Du bist nicht mein Feind
Ein Satz machte den Israeli Ronny Edry im Frühling 2012 weltweit bekannt. Er hat gesagt: „Du bist nicht mein Feind!“. Ronny Edry, Familienvater und Designer, startete mit diesem Satz eine ungewöhnliche Aktion gegen die politische Propaganda seines Landes. Über Facebook verschickt er ein privates Familienfoto an ihm fremde Menschen im angeblichen „Feindesland“ Iran. Daran knüpft er die Botschaft: „Iraner, wir werden niemals euer Land bombardieren, wir lieben euch! Damit ein Krieg zwischen uns entstehen kann, müssen wir zunächst einander hassen! Wir hassen Euch nicht!“ Anschließend forderte er alle auf, die die Botschaft gelesen haben, diesen Satz weiterzuverbreiten.
Und tatsächlich – die Menschen aus dem Iran antworteten: „Meine israelischen Freunde. Ich hasse Euch nicht. Ich will keinen Krieg. Ich will Liebe und Frieden!“ Binnen einer Woche senden 40.000 Menschen aus Israel und Iran sich gegenseitig genau diese Botschaft. Jeweils mit ihrem persönlichem Foto. Und wie eine Lawine geht diese Aktion weiter. Menschen aus anderen Krisengebieten schließen sich an. Sie senden sich gegenseitig Friedenserklärungen mit ihren Bildern. Aus angeblichen Feinden werden Menschen mit Gesichtern. ISeitdem gehen Millionen dieser Botschaften um die Welt. Eine politische Protestbewegung entsteht. Mit scheinbar harmlosen Worten will sie die Eskalation von Gewalt aufhalten.
Als ich die kurze Botschaft von Ronny Edry im Internet zum ersten Mal anklickte, fesselte mich der Blick seiner Augen. Auf gleicher Höhe mit mir auf meinem Bildschirm sah er mir direkt in die Augen. Ich hätte es nicht mehr gewagt, sein Friedensangebot abzulehnen, wo ich ihn doch so gut wie persönlich kennengelernt hatte.
„Du bist nicht mein Feind“ – eigentlich ein uralter Grundsatz, denn das zentrale Gebot der Bibel heißt: „Du sollst Deinen Nächsten lieben wie Dich selbst“. Im vertrauten Miteinander erfordert das keine besondere Anstrengung.
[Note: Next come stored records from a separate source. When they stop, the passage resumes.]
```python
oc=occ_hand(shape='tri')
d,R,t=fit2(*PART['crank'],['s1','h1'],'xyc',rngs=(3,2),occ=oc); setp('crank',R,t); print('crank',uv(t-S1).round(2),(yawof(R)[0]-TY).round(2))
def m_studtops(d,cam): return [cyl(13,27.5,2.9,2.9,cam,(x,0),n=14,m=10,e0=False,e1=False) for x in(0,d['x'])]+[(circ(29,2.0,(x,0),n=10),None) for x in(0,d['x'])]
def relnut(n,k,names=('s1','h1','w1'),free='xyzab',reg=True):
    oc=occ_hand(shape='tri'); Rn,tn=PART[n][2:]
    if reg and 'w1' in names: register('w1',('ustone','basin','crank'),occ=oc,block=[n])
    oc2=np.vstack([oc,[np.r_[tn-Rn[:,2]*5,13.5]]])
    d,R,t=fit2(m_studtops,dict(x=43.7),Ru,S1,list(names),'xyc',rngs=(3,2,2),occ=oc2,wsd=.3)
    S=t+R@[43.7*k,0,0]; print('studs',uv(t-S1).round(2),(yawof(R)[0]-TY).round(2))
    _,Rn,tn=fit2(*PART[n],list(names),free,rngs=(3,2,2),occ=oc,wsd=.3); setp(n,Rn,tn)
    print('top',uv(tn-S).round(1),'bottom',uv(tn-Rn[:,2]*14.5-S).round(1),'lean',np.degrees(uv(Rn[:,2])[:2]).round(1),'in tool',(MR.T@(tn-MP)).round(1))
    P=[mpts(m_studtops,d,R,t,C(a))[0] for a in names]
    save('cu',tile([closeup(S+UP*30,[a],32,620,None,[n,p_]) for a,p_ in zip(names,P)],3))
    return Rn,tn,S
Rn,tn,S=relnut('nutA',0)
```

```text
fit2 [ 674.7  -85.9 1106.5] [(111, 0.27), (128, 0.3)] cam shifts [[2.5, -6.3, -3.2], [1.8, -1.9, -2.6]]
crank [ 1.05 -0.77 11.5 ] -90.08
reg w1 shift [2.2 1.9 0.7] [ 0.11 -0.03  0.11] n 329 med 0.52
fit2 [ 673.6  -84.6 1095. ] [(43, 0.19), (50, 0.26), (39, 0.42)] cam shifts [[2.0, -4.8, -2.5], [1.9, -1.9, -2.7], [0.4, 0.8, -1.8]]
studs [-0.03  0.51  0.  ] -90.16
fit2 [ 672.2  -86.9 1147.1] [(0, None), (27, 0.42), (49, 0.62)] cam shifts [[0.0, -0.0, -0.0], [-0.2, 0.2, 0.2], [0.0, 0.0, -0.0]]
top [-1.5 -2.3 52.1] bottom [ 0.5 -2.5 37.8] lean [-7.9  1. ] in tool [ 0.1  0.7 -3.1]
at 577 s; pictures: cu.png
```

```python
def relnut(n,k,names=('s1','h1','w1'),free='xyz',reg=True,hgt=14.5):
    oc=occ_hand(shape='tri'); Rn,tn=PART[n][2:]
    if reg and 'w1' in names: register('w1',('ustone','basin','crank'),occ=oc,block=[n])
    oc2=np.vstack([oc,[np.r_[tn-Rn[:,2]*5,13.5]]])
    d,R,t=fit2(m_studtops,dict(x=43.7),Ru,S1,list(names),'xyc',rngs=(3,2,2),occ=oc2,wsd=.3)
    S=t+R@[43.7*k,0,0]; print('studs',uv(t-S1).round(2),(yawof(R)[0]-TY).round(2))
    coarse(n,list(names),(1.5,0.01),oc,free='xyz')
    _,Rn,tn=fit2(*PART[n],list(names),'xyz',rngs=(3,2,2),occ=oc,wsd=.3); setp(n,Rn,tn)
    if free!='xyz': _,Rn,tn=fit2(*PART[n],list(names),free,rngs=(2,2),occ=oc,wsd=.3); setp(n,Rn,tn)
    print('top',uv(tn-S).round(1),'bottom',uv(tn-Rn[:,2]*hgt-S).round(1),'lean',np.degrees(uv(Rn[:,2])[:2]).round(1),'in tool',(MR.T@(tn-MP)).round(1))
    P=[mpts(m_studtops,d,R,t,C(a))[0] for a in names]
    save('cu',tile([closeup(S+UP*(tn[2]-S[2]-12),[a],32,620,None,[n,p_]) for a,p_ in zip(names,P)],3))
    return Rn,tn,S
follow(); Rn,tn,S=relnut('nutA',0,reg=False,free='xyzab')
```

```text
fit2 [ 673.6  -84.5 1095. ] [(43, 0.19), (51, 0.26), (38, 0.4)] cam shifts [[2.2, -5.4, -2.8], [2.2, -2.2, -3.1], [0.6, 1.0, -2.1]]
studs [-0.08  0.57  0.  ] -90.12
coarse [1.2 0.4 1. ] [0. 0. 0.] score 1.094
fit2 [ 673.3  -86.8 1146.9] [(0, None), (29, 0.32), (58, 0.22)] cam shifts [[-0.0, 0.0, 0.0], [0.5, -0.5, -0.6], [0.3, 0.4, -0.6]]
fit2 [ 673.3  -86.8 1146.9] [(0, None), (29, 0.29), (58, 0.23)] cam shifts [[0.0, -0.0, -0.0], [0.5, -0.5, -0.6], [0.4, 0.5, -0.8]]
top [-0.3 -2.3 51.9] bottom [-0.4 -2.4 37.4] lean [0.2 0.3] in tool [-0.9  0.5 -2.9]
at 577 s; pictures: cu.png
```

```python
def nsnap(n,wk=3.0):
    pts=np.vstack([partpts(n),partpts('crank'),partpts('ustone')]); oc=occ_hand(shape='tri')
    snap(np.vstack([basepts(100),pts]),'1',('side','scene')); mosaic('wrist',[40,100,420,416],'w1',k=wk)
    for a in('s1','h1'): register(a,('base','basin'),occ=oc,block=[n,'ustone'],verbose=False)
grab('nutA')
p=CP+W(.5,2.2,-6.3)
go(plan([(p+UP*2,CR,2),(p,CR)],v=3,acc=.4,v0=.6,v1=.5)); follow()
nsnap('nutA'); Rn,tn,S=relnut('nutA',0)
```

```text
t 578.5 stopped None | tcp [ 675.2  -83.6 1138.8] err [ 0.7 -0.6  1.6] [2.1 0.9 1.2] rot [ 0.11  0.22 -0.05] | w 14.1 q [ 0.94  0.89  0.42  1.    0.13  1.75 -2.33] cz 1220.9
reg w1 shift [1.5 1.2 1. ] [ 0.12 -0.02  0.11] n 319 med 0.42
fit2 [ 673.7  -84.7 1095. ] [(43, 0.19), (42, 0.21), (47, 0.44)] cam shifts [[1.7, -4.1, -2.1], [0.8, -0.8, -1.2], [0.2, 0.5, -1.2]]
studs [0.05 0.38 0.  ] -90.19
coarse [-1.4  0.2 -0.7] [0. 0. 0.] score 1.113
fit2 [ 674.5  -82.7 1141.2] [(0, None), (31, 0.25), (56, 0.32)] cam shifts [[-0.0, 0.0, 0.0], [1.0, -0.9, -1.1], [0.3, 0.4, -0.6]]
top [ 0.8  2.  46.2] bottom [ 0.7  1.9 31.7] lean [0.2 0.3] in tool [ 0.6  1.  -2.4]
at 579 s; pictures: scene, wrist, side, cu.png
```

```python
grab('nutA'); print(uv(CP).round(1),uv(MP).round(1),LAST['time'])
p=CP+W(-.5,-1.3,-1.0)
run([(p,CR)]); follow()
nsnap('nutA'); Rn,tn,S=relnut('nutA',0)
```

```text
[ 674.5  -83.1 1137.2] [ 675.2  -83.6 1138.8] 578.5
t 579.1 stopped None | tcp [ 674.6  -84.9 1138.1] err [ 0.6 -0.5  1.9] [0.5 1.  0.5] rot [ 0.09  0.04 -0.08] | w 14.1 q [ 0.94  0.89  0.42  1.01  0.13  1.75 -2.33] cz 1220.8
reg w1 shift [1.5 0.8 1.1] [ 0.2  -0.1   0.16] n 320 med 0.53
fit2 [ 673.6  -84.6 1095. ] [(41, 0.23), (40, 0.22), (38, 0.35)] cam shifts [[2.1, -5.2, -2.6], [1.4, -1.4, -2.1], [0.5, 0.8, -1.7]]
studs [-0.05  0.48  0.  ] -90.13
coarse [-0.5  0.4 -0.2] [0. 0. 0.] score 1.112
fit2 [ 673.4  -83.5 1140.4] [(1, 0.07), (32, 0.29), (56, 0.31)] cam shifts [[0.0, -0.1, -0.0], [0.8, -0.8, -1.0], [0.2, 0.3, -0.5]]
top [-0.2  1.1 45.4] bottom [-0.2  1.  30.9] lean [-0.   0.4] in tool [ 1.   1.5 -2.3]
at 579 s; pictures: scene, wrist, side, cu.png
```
Brisanz gewinnt dieser Satz von Jesus aber da, wo Menschen nicht mehr als einzelne gesehen werden, sondern als Angehörige eine Gruppe. Er ist brisant, wo in angeblich nationalem Interesse Feindschaft geschürt und Feindbilder verbreitet werden. Was Ronny Edry getan hat, zeugt von Mut. Er hat in seinen Worten ausgesprochen: Ich liebe Dich, Nächster. Du bist nicht mein Feind. Wenn ich einzelne Menschen anschaue, kann ich besser darüber nachdenken: Werden die Bilder, Vorstellungen und Vorurteile, die ich von meinem Gegenüber habe, ihm wirklich gerecht? Kenne ich ihn wirklich? Weiß ich tatsächlich, was sie will und was ihm gut tut?
Durch die Begegnung mit Edry fühle ich mich neu herausgefordert, mir diese Fragen zu stellen. Und so auf andere Menschen zuzugehen, ihnen in die Augen zu schauen.